L’Angleterre n’ignorait rien des mouvements et des intentions de la Kriegsmarine. Le croiseur lourd Prinz Eugen a à peine rejoint le cuirassé allemand Bismarck dans un fjord de Norvège que déjà des avions de la Royal Air Force les pistent !
L’affrontement était dès lors inévitable.
Le 23 mai 1941, à midi, le Bismarck et le Prinz Eugen pénétrèrent dans le détroit de Danemark. Le temps n’était pas tout à fait aussi favorable à sa mission que l’amiral Lütjens l’espérait ; ils rencontrèrent une brume coupée de larges éclaircies, au lieu du brouillard annoncé par les météorologistes. La banquise du Groenland, qui s’étendait jusqu’à moins de 80 milles de l’Islande, et les champs de mines britanniques au large de la côte nord-ouest de l’île obligèrent les deux navires à emprunter le milieu du détroit, où le temps était exceptionnellement clair. C’est dans ce passage, l’après-midi du 23 mai, que le croiseur britannique Suffolk patrouillait sans forcer ses machines, à la vitesse de 18 nœuds.
Tard dans la soirée, le Bismarck et le Prinz Eugen longeaient la bordure de glace du Groenland ; c’était la route la plus courte pour descendre vers l’Atlantique. A 19 h 22, le Suffolk repéra les deux navires à une distance de 7 milles et lança aussitôt un message signalant la présence de l’ennemi, puis vira au sud-est, vers la brume qui enveloppait la côte islandaise du détroit. Le Norfolk reçut le message et s’approcha afin d’établir le contact. Une heure plus tard, il repérait lui aussi les deux navires allemands qui se trouvaient à une distance de 6 milles. Le Bismarck, virant pour pouvoir élargir son champ de tir, envoya environ cinq salves sur le Norfolk. Toutes manquèrent leur but, et le croiseur anglais vira de bord pour s’éloigner.

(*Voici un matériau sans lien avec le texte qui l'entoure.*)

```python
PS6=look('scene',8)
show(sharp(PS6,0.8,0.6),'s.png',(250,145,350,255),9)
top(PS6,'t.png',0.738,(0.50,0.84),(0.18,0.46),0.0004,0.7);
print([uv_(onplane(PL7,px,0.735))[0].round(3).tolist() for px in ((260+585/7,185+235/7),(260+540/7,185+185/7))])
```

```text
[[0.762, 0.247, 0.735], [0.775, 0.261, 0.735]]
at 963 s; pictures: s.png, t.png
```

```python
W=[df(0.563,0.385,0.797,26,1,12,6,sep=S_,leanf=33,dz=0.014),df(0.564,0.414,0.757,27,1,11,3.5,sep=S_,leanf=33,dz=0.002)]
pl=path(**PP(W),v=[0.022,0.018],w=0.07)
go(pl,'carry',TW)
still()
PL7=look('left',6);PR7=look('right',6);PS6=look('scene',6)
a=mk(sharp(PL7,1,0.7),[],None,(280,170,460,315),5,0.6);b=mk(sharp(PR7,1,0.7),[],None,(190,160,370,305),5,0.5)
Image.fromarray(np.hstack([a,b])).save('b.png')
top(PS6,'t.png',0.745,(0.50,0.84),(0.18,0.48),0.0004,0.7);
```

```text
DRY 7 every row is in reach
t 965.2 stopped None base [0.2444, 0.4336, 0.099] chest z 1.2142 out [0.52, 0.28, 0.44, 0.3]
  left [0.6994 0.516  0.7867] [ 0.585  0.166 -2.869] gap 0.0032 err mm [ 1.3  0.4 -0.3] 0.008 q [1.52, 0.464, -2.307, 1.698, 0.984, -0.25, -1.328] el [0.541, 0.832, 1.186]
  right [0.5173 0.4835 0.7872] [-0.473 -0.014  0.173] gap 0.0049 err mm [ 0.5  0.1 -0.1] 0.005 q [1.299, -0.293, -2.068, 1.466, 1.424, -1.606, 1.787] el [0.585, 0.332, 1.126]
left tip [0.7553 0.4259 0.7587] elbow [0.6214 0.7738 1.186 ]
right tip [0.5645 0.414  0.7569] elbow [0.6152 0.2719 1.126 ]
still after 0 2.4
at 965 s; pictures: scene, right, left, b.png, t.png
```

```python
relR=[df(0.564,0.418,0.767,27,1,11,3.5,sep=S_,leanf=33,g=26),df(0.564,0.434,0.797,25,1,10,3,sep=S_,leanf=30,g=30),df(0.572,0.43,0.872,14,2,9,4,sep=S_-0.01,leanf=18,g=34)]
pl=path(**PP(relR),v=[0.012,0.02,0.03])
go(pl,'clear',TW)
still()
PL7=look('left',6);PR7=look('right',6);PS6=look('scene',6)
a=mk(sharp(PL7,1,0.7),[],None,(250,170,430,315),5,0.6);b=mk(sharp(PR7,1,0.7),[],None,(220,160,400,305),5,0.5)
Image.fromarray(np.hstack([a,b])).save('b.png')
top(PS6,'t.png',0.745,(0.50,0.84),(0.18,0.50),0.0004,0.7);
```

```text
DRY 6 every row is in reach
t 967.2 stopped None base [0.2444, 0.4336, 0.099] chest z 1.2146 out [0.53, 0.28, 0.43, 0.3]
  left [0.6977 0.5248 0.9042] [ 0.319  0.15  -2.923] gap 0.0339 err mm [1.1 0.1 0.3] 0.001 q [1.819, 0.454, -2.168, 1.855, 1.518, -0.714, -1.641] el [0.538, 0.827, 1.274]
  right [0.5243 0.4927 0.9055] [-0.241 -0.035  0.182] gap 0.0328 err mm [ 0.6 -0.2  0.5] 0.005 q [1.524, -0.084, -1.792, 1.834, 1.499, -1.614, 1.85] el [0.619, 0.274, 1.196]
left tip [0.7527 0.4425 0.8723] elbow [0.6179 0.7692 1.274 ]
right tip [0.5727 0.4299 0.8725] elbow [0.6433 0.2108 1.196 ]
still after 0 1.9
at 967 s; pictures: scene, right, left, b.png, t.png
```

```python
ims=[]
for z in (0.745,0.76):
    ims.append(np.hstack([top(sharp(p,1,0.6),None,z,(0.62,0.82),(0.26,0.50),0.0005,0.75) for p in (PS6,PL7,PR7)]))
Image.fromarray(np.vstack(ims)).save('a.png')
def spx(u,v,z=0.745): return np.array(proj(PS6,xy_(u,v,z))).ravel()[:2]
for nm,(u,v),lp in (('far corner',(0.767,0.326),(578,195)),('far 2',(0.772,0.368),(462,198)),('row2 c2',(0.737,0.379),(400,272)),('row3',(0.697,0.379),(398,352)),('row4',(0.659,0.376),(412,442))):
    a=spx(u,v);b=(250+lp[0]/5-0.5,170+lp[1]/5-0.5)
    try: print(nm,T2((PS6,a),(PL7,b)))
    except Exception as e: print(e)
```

L’amiral Lütjens comprit alors qu’il avait été repéré. La première fois, il n’avait pas aperçu le Suffolk et ignorait donc qu’il avait affaire à deux croiseurs. Mais il dut se rendre bientôt à l’évidence lorsqu’il constata que deux navires envoyaient des messages de contact.
Tout d’abord, le fait d’avoir été repéré et suivi ne causa aucun souci à l’amiral Lütjens. D’après ses calculs et en s’abritant derrière cette brume intermittente, il pourrait se dérober à la vue de ses ennemis en augmentant sa vitesse. Mais quand il constata l’échec de cette manœuvre, il en fut sérieusement ébranlé. L’état-major allemand ne croyait pas que la flotte britannique possédât des radars efficaces à longue distance. Mais les messages du Suffolk, transmettant chaque fois ses changements de direction et de vitesse, firent comprendre à Lütjens que ce bâtiment au moins en possédait un.
Cette constatation modifiait les perspectives de l’opération Rheinübung. L’amiral Lütjens, finalement, décida de poursuivre sa course vers l’Atlantique.
Il ordonna au commandant Brinckmann à bord du Prinz Eugen de naviguer à l’avant du Bismarck afin d’éviter d’être touché par lui au cas où les deux croiseurs ouvriraient le feu. Il se produisit presque une collision entre les deux navires lorsque le Prinz Eugen rejoignit sa nouvelle position : le gouvernail du Bismarck se coinça et le fit dériver sur bâbord, juste au moment où le Prinz Eugen le dépassait. Les deux bâtiments naviguèrent de manière à se rapprocher le plus possible de la banquise, afin que les deux croiseurs britanniques ne pussent les suivre en se plaçant chacun d’un côté.